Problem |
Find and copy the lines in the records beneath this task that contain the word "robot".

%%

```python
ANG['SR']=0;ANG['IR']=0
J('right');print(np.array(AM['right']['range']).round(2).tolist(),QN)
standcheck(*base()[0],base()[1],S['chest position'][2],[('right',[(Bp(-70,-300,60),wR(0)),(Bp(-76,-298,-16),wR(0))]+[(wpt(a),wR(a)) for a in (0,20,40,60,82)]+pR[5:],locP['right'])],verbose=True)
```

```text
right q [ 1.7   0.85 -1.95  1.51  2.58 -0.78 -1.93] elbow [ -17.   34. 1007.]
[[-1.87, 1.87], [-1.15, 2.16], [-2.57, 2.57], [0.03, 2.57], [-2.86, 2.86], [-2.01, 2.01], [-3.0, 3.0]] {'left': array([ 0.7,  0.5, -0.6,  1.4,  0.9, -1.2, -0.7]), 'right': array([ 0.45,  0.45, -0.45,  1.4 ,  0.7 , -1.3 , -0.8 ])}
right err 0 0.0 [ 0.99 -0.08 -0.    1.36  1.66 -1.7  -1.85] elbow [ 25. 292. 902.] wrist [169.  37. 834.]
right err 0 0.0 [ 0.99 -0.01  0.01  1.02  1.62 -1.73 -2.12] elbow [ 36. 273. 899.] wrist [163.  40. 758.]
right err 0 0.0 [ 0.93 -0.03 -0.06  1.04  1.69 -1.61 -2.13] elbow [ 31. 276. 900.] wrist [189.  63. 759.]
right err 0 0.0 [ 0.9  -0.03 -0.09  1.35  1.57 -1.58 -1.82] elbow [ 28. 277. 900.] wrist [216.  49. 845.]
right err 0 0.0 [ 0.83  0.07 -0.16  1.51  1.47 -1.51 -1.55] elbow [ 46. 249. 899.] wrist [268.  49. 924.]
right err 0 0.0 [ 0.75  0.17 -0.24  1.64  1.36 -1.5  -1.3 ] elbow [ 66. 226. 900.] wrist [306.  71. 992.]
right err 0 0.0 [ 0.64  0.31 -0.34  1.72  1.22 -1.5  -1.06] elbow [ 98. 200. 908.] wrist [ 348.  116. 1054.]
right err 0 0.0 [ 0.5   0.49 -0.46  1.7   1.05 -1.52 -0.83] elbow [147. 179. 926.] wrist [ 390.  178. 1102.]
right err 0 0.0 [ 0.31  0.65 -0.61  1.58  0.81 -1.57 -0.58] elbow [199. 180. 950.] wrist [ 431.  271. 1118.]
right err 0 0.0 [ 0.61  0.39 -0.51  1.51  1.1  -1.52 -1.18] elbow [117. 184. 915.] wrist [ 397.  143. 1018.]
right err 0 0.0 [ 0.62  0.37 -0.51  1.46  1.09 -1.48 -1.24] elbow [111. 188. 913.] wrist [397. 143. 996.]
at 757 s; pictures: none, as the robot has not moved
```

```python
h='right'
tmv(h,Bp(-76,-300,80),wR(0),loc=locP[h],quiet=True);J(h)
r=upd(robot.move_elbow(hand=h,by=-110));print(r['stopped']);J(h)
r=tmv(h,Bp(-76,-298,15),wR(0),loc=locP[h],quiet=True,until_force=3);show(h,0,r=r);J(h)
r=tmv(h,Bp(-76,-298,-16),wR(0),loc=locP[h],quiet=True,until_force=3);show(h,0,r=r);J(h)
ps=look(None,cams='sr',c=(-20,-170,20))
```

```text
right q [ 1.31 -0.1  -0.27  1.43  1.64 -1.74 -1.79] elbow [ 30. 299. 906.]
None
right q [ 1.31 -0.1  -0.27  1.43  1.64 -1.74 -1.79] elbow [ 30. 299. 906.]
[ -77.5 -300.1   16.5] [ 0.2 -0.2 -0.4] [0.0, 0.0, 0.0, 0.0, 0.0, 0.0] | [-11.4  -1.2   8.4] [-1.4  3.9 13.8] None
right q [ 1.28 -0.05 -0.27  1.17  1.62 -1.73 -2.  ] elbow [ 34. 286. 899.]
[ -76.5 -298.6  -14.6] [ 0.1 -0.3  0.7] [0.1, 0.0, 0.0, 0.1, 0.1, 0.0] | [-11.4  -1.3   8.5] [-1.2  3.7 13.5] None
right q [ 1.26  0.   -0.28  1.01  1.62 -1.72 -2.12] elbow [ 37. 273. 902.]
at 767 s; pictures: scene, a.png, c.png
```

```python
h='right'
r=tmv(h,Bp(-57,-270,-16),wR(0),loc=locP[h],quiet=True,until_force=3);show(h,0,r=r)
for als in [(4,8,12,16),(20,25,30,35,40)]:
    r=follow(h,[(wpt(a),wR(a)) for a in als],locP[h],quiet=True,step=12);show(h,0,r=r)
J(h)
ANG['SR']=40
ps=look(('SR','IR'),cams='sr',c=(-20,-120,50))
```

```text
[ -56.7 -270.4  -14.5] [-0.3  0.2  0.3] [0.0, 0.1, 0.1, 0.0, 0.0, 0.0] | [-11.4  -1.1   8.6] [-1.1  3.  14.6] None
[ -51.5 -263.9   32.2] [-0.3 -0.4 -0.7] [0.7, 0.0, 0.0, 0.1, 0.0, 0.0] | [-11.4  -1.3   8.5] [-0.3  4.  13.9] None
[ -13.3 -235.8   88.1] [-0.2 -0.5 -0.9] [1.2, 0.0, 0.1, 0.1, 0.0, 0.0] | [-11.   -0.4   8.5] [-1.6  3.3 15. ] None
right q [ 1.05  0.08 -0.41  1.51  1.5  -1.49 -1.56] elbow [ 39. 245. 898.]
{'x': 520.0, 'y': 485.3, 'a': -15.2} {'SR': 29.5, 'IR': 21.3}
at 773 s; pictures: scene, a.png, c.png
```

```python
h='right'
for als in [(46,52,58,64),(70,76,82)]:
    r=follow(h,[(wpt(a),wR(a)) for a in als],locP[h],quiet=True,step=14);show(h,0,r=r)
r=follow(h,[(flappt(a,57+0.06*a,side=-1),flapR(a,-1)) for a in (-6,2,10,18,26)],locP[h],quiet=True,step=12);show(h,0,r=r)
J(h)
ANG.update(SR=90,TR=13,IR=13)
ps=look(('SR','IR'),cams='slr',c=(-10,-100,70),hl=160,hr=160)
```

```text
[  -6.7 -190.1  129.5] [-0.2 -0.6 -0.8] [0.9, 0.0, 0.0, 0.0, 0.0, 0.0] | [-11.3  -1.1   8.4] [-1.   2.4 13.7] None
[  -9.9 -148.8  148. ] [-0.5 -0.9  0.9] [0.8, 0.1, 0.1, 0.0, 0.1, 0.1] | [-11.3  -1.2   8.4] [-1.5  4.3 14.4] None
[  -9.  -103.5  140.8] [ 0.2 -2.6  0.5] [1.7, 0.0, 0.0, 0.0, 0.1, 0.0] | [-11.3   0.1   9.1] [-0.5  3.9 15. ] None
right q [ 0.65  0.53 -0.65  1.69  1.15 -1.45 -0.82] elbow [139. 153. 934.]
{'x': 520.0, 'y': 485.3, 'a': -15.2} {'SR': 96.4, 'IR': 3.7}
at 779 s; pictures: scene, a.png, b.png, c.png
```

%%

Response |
at 757 s; pictures: none, as the robot has not moved
r=upd(robot.move_elbow(hand=h,by=-110));print(r['stopped']);J(h)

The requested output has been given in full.